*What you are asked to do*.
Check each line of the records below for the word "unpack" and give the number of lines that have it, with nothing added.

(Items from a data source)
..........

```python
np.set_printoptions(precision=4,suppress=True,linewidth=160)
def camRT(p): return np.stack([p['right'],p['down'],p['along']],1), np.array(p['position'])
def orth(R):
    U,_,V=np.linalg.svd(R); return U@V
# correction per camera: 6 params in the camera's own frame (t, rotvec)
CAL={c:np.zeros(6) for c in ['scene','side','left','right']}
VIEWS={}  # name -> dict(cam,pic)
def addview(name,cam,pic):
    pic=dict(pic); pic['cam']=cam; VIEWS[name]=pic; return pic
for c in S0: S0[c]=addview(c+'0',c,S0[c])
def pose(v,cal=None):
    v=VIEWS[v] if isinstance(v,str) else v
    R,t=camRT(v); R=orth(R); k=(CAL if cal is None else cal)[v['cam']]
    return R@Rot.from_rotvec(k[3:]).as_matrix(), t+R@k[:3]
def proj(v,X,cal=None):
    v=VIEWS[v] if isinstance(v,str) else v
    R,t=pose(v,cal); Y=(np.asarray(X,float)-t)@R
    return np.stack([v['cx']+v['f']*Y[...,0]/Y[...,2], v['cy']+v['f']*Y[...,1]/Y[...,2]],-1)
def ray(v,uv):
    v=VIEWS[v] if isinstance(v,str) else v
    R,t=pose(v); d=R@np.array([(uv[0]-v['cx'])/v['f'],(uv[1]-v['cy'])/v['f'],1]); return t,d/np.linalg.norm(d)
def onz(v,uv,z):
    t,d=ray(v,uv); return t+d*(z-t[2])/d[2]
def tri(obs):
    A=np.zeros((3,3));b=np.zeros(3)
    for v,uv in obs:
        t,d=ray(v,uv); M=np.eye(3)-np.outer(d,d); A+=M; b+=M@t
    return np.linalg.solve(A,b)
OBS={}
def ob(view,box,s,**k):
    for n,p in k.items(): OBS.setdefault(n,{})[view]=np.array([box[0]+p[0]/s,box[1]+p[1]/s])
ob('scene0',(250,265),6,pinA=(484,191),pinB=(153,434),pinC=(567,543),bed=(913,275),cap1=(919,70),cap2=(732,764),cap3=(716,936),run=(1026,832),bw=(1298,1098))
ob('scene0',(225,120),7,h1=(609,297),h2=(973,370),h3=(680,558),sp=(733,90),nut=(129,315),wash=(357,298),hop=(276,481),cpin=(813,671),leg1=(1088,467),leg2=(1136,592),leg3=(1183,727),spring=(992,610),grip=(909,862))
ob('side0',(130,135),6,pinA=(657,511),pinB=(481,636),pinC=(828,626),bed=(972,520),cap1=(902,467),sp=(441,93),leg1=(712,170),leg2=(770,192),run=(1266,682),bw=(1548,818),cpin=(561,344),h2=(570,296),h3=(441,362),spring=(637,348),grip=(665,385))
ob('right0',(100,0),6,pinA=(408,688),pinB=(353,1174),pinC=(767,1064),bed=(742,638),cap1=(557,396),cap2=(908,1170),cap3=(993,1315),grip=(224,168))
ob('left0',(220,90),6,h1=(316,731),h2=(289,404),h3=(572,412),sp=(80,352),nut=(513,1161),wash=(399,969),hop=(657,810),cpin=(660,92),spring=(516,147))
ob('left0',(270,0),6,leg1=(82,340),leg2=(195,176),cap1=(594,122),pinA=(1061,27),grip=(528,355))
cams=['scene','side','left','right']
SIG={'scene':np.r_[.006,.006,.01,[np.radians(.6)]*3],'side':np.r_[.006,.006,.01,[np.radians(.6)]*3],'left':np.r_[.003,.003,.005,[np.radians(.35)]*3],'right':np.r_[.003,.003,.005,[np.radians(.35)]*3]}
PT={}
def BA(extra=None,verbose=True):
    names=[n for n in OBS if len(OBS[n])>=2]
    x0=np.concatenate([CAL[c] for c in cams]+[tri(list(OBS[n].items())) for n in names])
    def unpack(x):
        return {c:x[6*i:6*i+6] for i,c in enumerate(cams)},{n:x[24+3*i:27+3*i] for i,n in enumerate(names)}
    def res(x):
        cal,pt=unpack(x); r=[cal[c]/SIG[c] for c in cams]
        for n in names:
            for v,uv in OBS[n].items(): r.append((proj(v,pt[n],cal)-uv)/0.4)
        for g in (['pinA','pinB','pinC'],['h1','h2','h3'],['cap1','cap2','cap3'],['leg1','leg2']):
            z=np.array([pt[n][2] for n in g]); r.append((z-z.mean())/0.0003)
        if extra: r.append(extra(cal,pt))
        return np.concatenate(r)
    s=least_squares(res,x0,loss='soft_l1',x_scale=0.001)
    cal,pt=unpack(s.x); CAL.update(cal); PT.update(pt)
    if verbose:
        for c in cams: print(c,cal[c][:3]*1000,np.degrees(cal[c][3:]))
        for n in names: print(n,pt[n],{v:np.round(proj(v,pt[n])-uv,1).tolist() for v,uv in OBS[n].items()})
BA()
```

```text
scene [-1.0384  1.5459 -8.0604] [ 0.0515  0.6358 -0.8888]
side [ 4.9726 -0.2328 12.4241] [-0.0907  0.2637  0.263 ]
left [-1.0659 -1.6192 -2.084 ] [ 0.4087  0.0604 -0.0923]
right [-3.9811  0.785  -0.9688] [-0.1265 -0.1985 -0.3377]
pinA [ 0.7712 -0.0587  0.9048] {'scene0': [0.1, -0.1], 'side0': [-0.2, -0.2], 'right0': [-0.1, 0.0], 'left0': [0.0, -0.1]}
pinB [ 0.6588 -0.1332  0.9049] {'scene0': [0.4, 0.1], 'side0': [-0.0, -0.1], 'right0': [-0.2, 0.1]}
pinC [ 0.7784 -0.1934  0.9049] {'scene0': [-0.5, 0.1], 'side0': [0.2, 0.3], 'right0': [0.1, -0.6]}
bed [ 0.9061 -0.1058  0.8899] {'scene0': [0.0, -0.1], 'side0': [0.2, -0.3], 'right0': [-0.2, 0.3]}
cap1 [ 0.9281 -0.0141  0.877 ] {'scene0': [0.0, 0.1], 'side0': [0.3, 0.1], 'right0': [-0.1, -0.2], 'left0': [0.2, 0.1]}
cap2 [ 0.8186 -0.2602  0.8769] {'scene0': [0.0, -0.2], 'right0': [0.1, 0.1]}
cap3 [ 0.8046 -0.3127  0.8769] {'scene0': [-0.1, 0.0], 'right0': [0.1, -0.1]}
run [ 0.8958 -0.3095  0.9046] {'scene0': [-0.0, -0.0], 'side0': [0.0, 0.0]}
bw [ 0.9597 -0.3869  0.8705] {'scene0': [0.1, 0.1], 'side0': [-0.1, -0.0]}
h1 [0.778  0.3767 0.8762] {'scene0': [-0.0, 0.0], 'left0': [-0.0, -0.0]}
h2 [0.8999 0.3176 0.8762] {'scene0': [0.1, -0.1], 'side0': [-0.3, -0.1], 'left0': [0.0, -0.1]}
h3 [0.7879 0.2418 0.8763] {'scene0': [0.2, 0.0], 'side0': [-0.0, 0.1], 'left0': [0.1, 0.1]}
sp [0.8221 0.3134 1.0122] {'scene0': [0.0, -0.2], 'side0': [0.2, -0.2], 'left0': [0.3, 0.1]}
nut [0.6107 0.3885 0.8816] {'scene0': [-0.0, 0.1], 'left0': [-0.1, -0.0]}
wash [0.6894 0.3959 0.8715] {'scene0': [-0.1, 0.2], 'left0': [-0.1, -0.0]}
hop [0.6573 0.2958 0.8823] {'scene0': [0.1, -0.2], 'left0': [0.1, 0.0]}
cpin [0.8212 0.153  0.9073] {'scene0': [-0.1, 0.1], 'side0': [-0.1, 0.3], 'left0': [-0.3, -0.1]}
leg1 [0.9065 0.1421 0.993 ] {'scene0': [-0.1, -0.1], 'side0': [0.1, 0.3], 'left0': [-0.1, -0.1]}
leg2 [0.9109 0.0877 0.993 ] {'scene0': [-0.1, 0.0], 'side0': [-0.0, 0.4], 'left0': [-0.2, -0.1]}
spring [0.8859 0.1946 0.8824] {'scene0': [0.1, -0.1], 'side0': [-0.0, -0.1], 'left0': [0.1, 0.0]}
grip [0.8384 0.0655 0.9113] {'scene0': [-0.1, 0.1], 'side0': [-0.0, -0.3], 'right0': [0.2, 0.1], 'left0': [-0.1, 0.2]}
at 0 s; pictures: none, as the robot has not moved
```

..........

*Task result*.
3